O arroz sofre determinados processos específicos para ter uma aparência mais atractiva aos olhos do consumidor, atingir um maior período de conservação e para que se cozinhe mais rapidamente. Para que o arroz se torne branco, é-lhe retirada a casca e a película e são utilizadas substâncias como o talco ou a parafina para o branquear, técnicas estas simultaneamente eliminam substâncias nutritivas. O arroz branco contém apenas amido e os povos mais pobres que baseiam a sua alimentação quase exclusivamente neste alimento, sofrem muitas vezes de carências vitamínicas, das quais podem resultar doenças como o beribéri (carência de vitamina B1), por exemplo. Na maioria dos países ocidentais, onde a alimentação é mais diversificada, o arroz branco é geralmente um bom acompanhamento de outros alimentos, dado que fornece energia facilmente assimilável. É aconselhado em casos de desarranjos intestinais.

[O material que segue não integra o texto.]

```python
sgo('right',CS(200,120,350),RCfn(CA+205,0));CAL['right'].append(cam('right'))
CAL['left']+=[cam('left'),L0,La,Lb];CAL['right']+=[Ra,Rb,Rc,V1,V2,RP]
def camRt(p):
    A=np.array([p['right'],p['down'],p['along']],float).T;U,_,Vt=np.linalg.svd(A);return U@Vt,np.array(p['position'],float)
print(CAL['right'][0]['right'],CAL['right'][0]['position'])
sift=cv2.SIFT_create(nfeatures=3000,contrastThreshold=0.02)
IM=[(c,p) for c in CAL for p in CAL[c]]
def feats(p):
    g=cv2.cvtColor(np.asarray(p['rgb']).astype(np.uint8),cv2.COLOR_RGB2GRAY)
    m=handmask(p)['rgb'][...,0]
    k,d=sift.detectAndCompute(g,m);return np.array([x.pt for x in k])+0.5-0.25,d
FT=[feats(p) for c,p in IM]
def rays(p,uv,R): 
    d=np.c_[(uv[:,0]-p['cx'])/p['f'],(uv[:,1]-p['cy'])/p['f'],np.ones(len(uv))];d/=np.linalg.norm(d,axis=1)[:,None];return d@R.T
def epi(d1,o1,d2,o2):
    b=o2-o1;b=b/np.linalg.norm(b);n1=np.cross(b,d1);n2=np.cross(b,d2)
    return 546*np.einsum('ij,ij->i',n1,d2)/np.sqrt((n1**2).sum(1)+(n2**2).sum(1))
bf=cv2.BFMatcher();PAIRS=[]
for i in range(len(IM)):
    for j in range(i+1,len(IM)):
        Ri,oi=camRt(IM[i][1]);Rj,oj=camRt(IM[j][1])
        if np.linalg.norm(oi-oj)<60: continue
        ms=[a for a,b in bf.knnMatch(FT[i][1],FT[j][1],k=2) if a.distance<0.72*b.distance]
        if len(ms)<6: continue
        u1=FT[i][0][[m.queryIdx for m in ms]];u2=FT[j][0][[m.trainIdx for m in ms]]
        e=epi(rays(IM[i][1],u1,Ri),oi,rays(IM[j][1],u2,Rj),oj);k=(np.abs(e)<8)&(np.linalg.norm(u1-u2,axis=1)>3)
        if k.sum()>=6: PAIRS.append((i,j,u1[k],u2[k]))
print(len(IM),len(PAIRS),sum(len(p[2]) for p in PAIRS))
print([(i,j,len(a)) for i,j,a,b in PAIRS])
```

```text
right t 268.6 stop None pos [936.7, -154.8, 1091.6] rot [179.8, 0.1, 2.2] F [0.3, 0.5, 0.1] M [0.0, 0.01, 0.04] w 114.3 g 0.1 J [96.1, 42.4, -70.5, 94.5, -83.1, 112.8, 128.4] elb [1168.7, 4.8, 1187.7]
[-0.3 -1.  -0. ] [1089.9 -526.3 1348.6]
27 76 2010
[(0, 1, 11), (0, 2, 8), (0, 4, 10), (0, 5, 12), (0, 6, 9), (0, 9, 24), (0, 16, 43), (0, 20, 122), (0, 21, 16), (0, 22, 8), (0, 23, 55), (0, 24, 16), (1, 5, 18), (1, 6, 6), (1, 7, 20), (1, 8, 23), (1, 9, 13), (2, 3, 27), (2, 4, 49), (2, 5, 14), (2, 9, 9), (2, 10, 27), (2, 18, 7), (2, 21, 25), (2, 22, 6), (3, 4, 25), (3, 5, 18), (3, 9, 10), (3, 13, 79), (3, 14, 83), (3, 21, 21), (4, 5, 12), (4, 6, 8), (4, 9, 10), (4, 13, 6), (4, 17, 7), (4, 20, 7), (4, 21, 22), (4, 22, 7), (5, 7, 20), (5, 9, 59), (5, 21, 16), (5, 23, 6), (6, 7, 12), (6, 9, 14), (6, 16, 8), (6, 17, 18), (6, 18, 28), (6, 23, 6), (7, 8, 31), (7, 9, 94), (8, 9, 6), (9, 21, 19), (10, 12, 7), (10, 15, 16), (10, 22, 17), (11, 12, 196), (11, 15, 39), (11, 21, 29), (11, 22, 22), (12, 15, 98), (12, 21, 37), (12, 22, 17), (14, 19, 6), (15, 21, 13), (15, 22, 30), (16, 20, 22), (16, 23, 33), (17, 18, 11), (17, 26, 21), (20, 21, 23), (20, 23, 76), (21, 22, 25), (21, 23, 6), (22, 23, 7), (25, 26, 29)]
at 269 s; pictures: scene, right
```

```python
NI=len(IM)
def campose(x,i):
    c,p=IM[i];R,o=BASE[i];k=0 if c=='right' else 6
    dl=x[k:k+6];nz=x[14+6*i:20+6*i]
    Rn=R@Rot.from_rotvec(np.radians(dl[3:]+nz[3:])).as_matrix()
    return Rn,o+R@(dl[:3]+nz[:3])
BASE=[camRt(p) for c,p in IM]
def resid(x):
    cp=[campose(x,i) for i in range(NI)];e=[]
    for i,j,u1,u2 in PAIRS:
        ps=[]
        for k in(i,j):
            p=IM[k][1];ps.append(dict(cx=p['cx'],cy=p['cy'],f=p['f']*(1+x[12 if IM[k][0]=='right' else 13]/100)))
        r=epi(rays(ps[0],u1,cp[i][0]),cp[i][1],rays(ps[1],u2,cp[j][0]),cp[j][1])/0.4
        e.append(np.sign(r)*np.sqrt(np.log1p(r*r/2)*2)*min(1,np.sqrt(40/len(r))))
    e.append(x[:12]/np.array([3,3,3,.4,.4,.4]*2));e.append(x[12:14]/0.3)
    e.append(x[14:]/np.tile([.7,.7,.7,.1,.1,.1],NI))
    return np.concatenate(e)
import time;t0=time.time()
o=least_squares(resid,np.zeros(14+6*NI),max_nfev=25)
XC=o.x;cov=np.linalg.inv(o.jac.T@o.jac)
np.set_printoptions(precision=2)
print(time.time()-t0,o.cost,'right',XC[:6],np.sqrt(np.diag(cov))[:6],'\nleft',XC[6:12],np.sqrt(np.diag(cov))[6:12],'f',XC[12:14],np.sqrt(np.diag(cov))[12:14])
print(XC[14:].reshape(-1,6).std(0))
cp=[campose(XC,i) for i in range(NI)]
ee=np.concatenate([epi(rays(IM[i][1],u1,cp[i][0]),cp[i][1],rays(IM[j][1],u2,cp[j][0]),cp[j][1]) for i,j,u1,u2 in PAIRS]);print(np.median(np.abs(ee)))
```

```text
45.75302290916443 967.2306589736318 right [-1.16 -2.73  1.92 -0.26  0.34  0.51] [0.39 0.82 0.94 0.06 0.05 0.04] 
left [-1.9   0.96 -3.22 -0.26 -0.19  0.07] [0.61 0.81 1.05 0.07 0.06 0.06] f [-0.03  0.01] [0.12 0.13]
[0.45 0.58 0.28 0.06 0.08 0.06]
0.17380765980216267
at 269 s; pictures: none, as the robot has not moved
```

Por seu lado, o arroz integral (de cor castanha, devido ao facto de não lhe ser removida a película) deve o seu valor aos nutrientes que se encontram na sua casca: fibras, vitaminas, minerais e óleos essenciais. Apenas a título de exemplo e, para que se possa entender melhor a diferença entre estes dois tipos de arroz, saiba que a uma chávena de arroz integral correspondem cerca de 3,5g de fibra, enquanto que à mesma quantidade de arroz branco equivale somente 1g. O arroz integral é rico em vitamina E, vitaminas do grupo B, cálcio, fósforo e magnésio. Estes nutrientes são importantes numa alimentação equilibrada e ajudam a prevenir o aparecimento de determinadas afecções, como as doenças cardiovasculares e a diminuir o nível de colesterol no sangue. No que respeita ao teor de fibras alimentares contidas no arroz integral, estas favorecem a digestão, ajudando a promover o bom funcionamento intestinal. O principal inconveniente deste arroz é que o seu prazo de conservação não é tão alargado quanto o do arroz branco e o seu tempo de cozedura é mais prolongado. Porém, para facilitar a cozedura, pode deixar-se o arroz integral de molho, cozê-lo duas vezes ou ainda cozê-lo na panela de pressão. Existem também no mercado variedades de arroz semi-integral, que conservam grande parte do seu valor nutritivo, mas cujo tempo de cozedura é inferior ao do arroz integral e é mais fácil de mastigar.

O valor nutritivo do arroz integral é tal que, segundo a Macrobiótica, existe uma dieta baseada praticamente nesse alimento, devido ao facto de este activar as funções de limpeza natural do organismo, mantendo-o, ao mesmo tempo, equilibrado. Este regime assenta no facto de muitas doenças surgirem devido ao mau funcionamento intestinal e, de acordo com os macrobióticos, esta dieta exclusiva do arroz integral só deve ser efectuada durante uma semana e, sempre, após consulta médica.

O arroz é ainda um alimento considerado anti-alérgico, pois não contém glutén, pelo que é escolhido como base da alimentação de pessoas que sofrem de determinadas alergias alimentares, como é a doença celíaca. Também aqueles que não toleram a proteína do leite (alérgicos à lactose), têm nas bebidas elaboradas à base de arroz uma alternativa.

Mesmo aqueles que não são adeptos do vegetarianismo ou da macrobiótica, devem considerar substituir o arroz branco pelo integral, passando, desta forma, a introduzir na alimentação diária maior valor nutritivo.